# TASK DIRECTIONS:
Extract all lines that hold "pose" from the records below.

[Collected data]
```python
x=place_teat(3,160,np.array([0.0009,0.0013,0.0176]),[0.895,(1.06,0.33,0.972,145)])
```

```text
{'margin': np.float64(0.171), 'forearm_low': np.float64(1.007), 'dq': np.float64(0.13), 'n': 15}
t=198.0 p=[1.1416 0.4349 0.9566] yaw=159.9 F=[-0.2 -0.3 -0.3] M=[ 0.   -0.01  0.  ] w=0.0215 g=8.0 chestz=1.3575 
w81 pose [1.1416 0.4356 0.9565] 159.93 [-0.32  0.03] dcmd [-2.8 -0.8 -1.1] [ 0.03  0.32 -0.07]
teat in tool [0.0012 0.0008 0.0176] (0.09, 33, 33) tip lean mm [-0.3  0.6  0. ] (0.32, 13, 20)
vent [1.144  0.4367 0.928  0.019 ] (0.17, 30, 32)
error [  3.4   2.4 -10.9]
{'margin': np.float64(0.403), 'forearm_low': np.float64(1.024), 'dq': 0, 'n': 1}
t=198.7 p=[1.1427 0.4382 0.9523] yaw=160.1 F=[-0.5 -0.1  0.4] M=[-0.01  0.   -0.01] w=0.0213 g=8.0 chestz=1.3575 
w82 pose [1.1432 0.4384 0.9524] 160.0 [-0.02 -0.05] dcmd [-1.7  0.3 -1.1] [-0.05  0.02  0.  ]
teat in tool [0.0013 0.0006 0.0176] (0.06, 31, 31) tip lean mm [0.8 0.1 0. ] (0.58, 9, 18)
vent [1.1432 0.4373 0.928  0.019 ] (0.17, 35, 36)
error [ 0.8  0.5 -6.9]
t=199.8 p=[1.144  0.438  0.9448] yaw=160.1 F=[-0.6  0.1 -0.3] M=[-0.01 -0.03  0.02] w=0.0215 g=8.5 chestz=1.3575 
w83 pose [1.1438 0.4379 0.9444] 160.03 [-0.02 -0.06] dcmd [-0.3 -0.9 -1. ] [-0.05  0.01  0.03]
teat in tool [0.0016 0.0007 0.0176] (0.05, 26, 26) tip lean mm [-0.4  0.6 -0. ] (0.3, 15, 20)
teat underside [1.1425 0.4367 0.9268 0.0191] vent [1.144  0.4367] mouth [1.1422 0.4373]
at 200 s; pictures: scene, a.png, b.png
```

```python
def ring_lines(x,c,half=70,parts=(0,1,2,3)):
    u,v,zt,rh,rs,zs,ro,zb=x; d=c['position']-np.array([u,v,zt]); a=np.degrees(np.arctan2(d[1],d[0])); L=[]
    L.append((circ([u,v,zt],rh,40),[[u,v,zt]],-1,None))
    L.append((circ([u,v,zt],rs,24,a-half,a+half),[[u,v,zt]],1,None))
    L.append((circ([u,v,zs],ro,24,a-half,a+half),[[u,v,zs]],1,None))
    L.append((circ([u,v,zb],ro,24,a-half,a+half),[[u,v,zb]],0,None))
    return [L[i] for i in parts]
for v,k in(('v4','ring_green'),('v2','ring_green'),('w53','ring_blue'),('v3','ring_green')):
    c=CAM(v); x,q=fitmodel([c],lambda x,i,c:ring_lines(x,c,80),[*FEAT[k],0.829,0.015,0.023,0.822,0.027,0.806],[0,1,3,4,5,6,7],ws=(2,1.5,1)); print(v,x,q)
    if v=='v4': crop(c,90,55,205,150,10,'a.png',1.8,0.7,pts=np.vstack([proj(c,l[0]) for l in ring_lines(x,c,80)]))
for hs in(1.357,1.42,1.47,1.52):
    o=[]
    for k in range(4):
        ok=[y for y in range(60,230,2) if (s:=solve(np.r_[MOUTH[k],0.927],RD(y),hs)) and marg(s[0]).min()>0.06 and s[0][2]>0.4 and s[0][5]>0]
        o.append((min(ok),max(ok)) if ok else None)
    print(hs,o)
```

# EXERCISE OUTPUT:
w81 pose [1.1416 0.4356 0.9565] 159.93 [-0.32  0.03] dcmd [-2.8 -0.8 -1.1] [ 0.03  0.32 -0.07]
w82 pose [1.1432 0.4384 0.9524] 160.0 [-0.02 -0.05] dcmd [-1.7  0.3 -1.1] [-0.05  0.02  0.  ]
w83 pose [1.1438 0.4379 0.9444] 160.03 [-0.02 -0.06] dcmd [-0.3 -0.9 -1. ] [-0.05  0.01  0.03]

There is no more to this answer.